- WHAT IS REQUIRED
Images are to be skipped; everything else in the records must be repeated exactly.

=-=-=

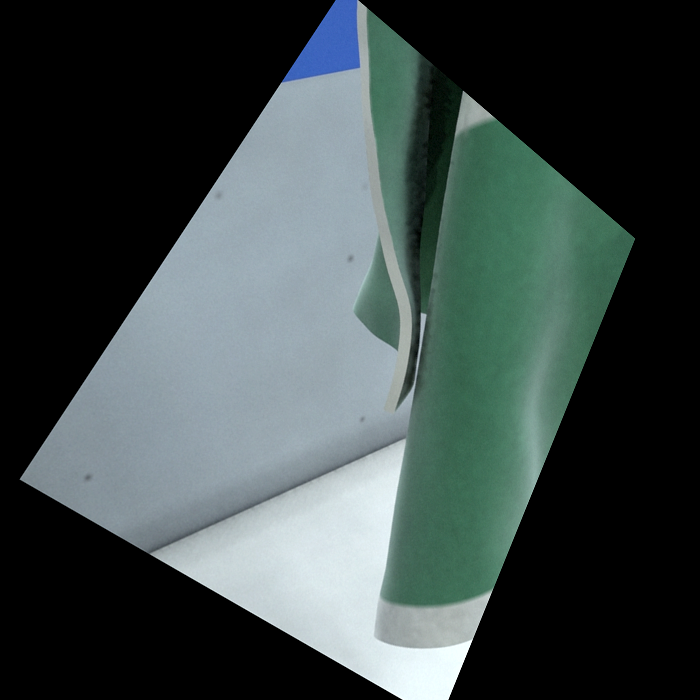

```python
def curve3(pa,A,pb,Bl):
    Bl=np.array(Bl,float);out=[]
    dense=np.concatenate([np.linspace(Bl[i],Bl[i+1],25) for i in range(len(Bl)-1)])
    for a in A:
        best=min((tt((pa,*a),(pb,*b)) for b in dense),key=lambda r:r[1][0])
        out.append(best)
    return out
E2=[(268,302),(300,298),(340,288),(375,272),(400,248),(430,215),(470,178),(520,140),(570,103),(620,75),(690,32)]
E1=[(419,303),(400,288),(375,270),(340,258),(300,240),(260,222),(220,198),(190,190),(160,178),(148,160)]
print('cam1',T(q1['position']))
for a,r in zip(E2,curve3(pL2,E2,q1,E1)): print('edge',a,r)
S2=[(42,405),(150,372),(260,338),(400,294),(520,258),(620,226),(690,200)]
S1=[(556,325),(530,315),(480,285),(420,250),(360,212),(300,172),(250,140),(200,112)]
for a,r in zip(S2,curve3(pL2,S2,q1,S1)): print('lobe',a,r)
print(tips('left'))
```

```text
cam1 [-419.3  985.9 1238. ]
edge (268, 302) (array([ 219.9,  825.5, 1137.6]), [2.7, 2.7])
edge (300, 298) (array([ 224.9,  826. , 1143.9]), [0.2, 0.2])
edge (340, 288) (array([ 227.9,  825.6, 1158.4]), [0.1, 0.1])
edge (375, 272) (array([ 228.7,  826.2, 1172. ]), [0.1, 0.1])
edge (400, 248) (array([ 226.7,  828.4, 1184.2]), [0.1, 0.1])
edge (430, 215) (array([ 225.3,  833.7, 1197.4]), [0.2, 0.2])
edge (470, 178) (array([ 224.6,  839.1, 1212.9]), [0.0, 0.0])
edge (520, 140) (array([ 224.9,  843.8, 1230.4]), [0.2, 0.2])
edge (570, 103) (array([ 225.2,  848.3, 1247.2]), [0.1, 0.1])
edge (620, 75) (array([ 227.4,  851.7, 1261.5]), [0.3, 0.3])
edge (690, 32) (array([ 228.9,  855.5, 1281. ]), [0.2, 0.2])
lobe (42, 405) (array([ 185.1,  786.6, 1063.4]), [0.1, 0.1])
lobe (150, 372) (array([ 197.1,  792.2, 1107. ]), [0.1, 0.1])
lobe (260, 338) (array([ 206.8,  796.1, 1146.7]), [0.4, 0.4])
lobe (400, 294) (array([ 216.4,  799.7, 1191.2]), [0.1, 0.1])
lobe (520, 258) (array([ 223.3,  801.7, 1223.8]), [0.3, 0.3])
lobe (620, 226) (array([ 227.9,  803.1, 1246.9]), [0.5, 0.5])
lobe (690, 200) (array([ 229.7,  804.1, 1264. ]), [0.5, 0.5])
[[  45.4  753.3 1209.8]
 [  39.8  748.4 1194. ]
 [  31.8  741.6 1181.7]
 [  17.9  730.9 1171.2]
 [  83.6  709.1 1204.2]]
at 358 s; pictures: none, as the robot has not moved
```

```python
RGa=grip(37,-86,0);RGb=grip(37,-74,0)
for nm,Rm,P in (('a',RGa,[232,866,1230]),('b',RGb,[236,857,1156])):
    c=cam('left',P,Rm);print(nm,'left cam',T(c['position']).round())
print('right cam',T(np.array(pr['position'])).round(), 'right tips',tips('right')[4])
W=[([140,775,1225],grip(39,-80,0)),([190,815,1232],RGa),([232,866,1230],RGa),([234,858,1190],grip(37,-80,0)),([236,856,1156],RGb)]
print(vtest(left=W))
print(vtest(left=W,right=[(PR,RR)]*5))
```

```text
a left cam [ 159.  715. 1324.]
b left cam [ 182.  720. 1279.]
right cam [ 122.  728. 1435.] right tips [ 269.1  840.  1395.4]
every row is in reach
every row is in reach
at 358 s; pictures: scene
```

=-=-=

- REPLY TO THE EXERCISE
```python
def curve3(pa,A,pb,Bl):
    Bl=np.array(Bl,float);out=[]
    dense=np.concatenate([np.linspace(Bl[i],Bl[i+1],25) for i in range(len(Bl)-1)])
    for a in A:
        best=min((tt((pa,*a),(pb,*b)) for b in dense),key=lambda r:r[1][0])
        out.append(best)
    return out
E2=[(268,302),(300,298),(340,288),(375,272),(400,248),(430,215),(470,178),(520,140),(570,103),(620,75),(690,32)]
E1=[(419,303),(400,288),(375,270),(340,258),(300,240),(260,222),(220,198),(190,190),(160,178),(148,160)]
print('cam1',T(q1['position']))
for a,r in zip(E2,curve3(pL2,E2,q1,E1)): print('edge',a,r)
S2=[(42,405),(150,372),(260,338),(400,294),(520,258),(620,226),(690,200)]
S1=[(556,325),(530,315),(480,285),(420,250),(360,212),(300,172),(250,140),(200,112)]
for a,r in zip(S2,curve3(pL2,S2,q1,S1)): print('lobe',a,r)
print(tips('left'))
```

```text
cam1 [-419.3  985.9 1238. ]
edge (268, 302) (array([ 219.9,  825.5, 1137.6]), [2.7, 2.7])
edge (300, 298) (array([ 224.9,  826. , 1143.9]), [0.2, 0.2])
edge (340, 288) (array([ 227.9,  825.6, 1158.4]), [0.1, 0.1])
edge (375, 272) (array([ 228.7,  826.2, 1172. ]), [0.1, 0.1])
edge (400, 248) (array([ 226.7,  828.4, 1184.2]), [0.1, 0.1])
edge (430, 215) (array([ 225.3,  833.7, 1197.4]), [0.2, 0.2])
edge (470, 178) (array([ 224.6,  839.1, 1212.9]), [0.0, 0.0])
edge (520, 140) (array([ 224.9,  843.8, 1230.4]), [0.2, 0.2])
edge (570, 103) (array([ 225.2,  848.3, 1247.2]), [0.1, 0.1])
edge (620, 75) (array([ 227.4,  851.7, 1261.5]), [0.3, 0.3])
edge (690, 32) (array([ 228.9,  855.5, 1281. ]), [0.2, 0.2])
lobe (42, 405) (array([ 185.1,  786.6, 1063.4]), [0.1, 0.1])
lobe (150, 372) (array([ 197.1,  792.2, 1107. ]), [0.1, 0.1])
lobe (260, 338) (array([ 206.8,  796.1, 1146.7]), [0.4, 0.4])
lobe (400, 294) (array([ 216.4,  799.7, 1191.2]), [0.1, 0.1])
lobe (520, 258) (array([ 223.3,  801.7, 1223.8]), [0.3, 0.3])
lobe (620, 226) (array([ 227.9,  803.1, 1246.9]), [0.5, 0.5])
lobe (690, 200) (array([ 229.7,  804.1, 1264. ]), [0.5, 0.5])
[[  45.4  753.3 1209.8]
 [  39.8  748.4 1194. ]
 [  31.8  741.6 1181.7]
 [  17.9  730.9 1171.2]
 [  83.6  709.1 1204.2]]
at 358 s; pictures: none, as the robot has not moved
```

```python
RGa=grip(37,-86,0);RGb=grip(37,-74,0)
for nm,Rm,P in (('a',RGa,[232,866,1230]),('b',RGb,[236,857,1156])):
    c=cam('left',P,Rm);print(nm,'left cam',T(c['position']).round())
print('right cam',T(np.array(pr['position'])).round(), 'right tips',tips('right')[4])
W=[([140,775,1225],grip(39,-80,0)),([190,815,1232],RGa),([232,866,1230],RGa),([234,858,1190],grip(37,-80,0)),([236,856,1156],RGb)]
print(vtest(left=W))
print(vtest(left=W,right=[(PR,RR)]*5))
```

```text
a left cam [ 159.  715. 1324.]
b left cam [ 182.  720. 1279.]
right cam [ 122.  728. 1435.] right tips [ 269.1  840.  1395.4]
every row is in reach
every row is in reach
at 358 s; pictures: scene
```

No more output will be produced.